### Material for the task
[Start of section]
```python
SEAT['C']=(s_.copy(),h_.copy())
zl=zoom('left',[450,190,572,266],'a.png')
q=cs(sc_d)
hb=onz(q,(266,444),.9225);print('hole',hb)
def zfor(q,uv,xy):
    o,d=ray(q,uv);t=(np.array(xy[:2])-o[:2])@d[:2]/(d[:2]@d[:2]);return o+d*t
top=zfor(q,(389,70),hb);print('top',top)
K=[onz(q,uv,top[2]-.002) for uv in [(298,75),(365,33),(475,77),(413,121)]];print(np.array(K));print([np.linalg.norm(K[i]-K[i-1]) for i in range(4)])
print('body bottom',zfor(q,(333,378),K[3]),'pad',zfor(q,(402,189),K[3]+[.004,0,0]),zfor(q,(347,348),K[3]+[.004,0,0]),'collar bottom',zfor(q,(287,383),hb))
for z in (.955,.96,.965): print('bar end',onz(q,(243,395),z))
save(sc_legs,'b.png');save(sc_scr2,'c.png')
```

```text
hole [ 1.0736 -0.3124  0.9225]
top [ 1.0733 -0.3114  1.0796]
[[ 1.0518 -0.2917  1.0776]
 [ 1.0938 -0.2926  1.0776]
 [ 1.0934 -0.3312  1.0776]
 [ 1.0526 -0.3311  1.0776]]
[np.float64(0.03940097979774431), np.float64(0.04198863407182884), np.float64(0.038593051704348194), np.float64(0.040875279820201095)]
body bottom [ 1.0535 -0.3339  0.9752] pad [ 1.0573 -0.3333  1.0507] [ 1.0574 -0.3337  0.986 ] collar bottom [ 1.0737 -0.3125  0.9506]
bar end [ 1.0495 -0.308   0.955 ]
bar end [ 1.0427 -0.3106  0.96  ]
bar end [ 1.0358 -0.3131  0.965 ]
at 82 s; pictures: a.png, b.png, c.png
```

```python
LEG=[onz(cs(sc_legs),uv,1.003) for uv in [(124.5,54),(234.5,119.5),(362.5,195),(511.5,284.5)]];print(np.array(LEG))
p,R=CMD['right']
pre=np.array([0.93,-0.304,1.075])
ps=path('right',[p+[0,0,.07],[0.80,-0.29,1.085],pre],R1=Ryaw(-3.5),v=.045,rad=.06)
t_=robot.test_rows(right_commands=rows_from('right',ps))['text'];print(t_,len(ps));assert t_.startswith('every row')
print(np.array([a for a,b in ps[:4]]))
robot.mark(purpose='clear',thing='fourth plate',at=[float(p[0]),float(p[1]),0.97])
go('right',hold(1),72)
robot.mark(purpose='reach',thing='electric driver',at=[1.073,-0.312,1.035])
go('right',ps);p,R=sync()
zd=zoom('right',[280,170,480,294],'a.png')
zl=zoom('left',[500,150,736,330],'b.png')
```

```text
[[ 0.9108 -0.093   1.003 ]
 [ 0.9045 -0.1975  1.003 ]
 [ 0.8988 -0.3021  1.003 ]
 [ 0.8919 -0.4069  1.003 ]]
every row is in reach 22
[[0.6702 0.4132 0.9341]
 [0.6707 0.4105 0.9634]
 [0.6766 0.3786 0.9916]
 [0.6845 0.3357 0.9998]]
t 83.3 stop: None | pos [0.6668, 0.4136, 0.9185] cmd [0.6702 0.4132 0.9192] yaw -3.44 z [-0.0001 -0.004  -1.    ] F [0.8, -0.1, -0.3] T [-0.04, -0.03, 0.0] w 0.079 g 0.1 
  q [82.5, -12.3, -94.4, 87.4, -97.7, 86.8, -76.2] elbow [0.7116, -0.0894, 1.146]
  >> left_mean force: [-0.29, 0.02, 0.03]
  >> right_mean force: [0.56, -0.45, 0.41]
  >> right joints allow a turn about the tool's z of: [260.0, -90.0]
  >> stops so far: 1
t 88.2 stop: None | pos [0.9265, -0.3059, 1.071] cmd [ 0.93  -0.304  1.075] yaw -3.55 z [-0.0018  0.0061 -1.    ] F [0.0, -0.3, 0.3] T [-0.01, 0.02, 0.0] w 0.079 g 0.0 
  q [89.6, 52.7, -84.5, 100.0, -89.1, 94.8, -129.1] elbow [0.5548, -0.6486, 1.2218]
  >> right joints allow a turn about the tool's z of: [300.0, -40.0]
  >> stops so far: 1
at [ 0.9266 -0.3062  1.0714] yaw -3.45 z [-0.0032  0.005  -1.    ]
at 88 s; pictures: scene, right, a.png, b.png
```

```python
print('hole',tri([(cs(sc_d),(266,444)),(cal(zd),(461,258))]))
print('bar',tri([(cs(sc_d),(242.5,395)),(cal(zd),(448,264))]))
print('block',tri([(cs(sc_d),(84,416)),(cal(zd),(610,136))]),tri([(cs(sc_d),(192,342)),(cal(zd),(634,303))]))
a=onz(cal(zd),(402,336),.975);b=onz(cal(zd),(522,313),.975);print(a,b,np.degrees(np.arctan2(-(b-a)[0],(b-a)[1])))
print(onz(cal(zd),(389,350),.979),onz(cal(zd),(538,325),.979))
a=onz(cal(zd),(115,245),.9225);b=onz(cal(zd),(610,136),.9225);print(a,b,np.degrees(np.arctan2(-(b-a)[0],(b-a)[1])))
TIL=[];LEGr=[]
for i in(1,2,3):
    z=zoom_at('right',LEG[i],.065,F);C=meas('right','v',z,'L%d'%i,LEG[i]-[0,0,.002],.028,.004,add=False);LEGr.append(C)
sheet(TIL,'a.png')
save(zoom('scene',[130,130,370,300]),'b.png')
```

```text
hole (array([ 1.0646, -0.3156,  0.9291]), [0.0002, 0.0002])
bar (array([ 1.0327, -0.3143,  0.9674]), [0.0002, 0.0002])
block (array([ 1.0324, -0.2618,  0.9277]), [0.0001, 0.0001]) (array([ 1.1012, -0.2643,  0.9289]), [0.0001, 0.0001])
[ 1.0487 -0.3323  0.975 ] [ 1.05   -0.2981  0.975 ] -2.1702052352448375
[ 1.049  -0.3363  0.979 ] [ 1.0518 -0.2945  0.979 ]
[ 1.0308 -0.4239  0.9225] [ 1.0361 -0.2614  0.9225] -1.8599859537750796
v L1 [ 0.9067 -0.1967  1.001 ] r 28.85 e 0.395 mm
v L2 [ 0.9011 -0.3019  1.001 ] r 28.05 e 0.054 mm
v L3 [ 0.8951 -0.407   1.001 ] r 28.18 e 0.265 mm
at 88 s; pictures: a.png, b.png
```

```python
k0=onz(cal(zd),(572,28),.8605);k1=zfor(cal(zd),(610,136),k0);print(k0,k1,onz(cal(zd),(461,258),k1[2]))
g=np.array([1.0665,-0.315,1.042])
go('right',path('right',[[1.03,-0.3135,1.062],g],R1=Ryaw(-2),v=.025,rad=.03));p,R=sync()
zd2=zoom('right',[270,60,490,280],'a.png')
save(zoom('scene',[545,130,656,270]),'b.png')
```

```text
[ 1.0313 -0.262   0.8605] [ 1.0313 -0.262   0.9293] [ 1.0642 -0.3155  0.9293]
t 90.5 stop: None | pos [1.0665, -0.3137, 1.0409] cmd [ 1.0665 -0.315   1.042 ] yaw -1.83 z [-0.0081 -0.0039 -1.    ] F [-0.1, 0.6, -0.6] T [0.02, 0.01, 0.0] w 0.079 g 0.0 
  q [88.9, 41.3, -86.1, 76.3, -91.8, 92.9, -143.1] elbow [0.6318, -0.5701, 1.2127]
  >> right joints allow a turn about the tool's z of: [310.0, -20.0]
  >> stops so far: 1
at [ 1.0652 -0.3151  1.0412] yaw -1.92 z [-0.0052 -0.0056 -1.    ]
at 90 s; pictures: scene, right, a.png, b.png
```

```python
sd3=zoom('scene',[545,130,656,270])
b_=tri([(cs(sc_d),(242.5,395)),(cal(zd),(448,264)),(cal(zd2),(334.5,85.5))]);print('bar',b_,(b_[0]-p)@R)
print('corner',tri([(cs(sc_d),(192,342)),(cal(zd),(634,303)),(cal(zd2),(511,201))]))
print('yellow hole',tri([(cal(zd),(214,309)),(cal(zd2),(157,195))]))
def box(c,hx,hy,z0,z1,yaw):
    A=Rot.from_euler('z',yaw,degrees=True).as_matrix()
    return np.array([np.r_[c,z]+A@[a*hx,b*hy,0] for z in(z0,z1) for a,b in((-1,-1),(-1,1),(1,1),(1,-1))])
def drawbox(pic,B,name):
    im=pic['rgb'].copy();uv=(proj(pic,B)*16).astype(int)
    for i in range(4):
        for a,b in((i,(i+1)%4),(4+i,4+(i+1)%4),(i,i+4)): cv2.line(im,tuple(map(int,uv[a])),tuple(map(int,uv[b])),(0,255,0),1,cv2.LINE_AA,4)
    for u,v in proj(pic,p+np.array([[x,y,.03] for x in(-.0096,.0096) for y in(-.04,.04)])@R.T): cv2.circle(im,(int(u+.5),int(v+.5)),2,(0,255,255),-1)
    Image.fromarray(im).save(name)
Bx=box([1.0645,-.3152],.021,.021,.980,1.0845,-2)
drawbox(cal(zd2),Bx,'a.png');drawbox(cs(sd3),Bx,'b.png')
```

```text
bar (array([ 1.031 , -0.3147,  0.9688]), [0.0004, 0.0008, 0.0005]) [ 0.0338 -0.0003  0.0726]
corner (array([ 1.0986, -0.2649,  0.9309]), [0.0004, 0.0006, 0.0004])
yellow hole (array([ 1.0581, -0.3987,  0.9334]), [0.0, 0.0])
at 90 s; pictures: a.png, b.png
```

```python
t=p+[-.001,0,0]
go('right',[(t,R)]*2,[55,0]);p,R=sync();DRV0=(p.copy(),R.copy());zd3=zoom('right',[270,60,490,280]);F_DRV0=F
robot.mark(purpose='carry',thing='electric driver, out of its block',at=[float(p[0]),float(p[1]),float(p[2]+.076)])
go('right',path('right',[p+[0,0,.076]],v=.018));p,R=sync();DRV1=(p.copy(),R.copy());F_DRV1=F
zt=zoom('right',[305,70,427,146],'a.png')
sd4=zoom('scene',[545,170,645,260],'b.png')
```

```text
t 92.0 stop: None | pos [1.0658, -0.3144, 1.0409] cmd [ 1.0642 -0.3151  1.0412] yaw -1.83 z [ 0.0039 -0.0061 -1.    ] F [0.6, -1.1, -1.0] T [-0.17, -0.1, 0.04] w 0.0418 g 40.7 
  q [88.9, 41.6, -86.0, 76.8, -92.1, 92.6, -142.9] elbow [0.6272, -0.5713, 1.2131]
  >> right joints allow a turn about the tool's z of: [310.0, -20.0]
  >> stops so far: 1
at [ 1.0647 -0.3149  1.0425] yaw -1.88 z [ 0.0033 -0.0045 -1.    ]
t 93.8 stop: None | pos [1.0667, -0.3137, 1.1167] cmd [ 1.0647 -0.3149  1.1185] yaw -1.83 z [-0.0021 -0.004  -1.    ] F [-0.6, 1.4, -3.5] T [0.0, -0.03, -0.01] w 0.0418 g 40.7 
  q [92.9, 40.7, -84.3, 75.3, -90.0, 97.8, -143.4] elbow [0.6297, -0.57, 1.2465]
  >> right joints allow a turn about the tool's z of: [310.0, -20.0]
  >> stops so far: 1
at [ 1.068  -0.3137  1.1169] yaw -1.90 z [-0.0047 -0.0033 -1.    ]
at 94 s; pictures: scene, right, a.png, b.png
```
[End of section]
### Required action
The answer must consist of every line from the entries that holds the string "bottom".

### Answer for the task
print('body bottom',zfor(q,(333,378),K[3]),'pad',zfor(q,(402,189),K[3]+[.004,0,0]),zfor(q,(347,348),K[3]+[.004,0,0]),'collar bottom',zfor(q,(287,383),hb))
body bottom [ 1.0535 -0.3339  0.9752] pad [ 1.0573 -0.3333  1.0507] [ 1.0574 -0.3337  0.986 ] collar bottom [ 1.0737 -0.3125  0.9506]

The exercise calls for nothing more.